Purists will of course bulk: monetarism died along time ago as central banks realized they did not control the money supply as private banks also create money all the time in the form of credit.  But if in narrow technical terms monetarism died soon after its birth, in broader political terms it came of age in the ensuing years.  As I see it there were three initial pillars to monetarism only one of which technical.  First, the CB can control the money supply (false) and thereby inflation; second, the CB should be independent (from democratic influence) to pursue price stability (not amenable to boolean operators); third, monetary policy is the preferred technocratic as opposed to democratic policy (fiscal) lever.  Even though the first be dead the second and third live on.

My problem with NGDP targeting is threefold.

First, proponents of of inflation targeting like the quasi monetarists are want to argue that the last twenty years of  inflation targeting has been a dizzying success.  As per Nick Rowe:

 We have 20 years of empirical evidence showing how inflation targeting works to stabilise expected and actual inflation.

Not so fast.  We have twenty years in which many things were happening: a move across the advanced capitalist zone to flexibilise labour markets and the incorporation of broad swaths of eastern European and Asian, and south Asian labour reserves into the global market; and increasing trade liberalisation and capital mobility. So I am not sure the CB’s should get all or even most of the credit for price stability over the last twenty years.  Although they may warrant some of the blame for higher average unemployment than the pre-monetarist CB regime.

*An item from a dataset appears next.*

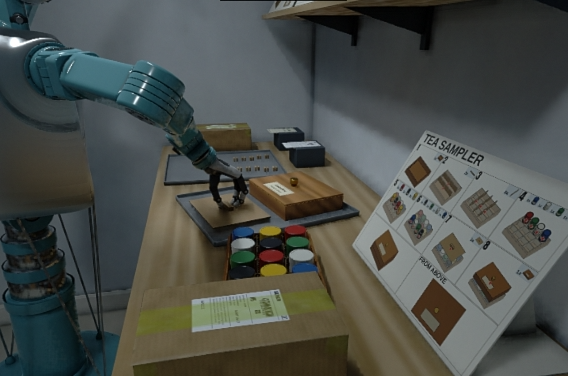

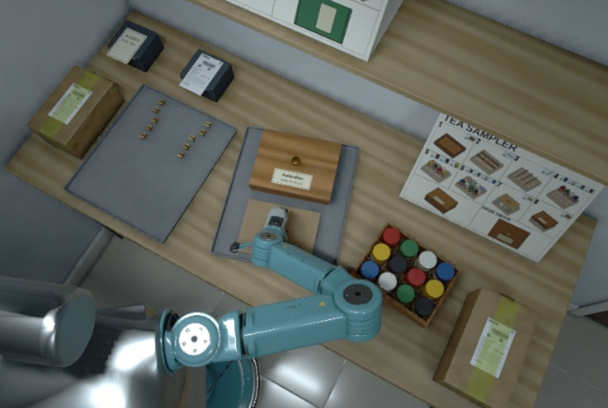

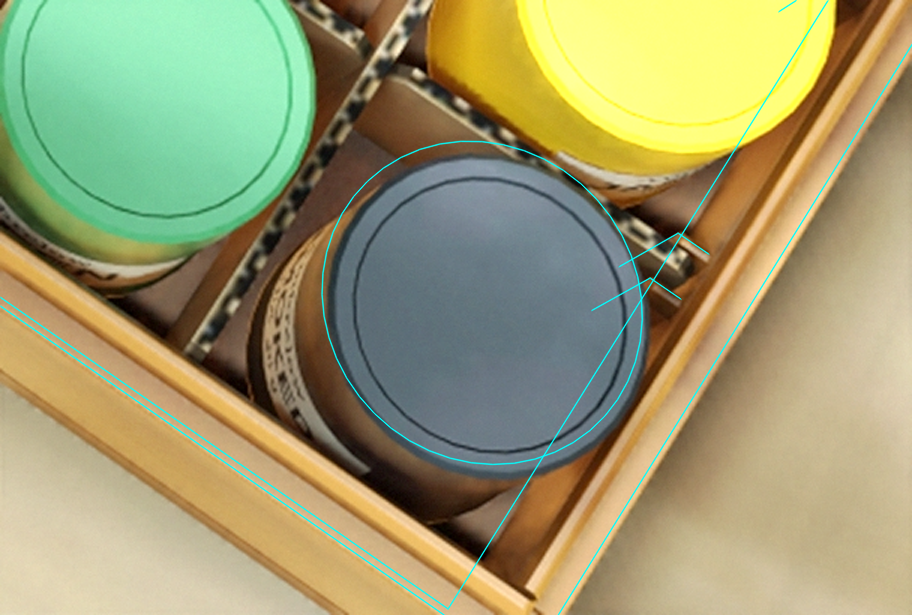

Second, I remain to be convinced that the CB’s can actually target NGDP.  They, the CB,s, have a limited range of arrows in their tactical quiver.  If anything the present crisis has taught us (like the crisis of Keynesianism) at such periods in the micro-economic motivations swamp the thinking of businesses.  I suspect the BOC could announce tomorrow that it had raised its inflation target to 6% and not much would happen in real or nominal terms.  Defeating inflation was a rather simple exercise even if politically difficult.  All the CBs had to do was to put interest rates through the roof and kill off every marginal producer of goods and services.  Similarly keeping inflation in check (on target) was and is a relatively easy affair when one simply has to throw sand in the financial gears.  It becomes a problem of second order magnitude to target NGDP growth when everyone who counts knows you do not really have the ability to independently bring it about.

Nominal growth targeting means nominal investment targeting and in the context of already hyper low interests rates it is hard to see where the CB has a viable policy lever.  They can play around with quantitative easing (as they have already done) but all that appears to have done is set a soft floor on some classes of asset values.  And it is an open question as to whether or not this is a good thing.  On what rational basis was it decided that some asset values were worth preserving and others not?  More importantly putting a soft floor under some classes of asset values has done next to nothing for investment rates which is after all how you target underlying economic growth even when not discounted by inflation.

Third NGDP targeting is opaque in a way that inflation targeting is not.  There is a relatively decent link between the credible threat of high real interest rates and the threat of low real interest rates.  The former pushes noun against a verb the latter not so much.  Without the direct ability to determine aggregate investment rates the CBs are forced into much more cloistered channels with little to no capacity to sanction the relevant actors should it not get what it wants.

My critique probably boils down to the following.  It is only under a supremely unique set of circumstances that CBs found their targeting regime and interest rates to have such a profound positive influence on the level of economic activity.  In capitalist economies it is businesses that invest and hire (something both liberal and Marxist economists agree on) interest rates and asset valuations play only a small part of the calculus to invest.  The government on the other hand can use fiscal policy to indirectly stimulate investment through tax policy and directly control aggregate investment and thus employment via direct spending.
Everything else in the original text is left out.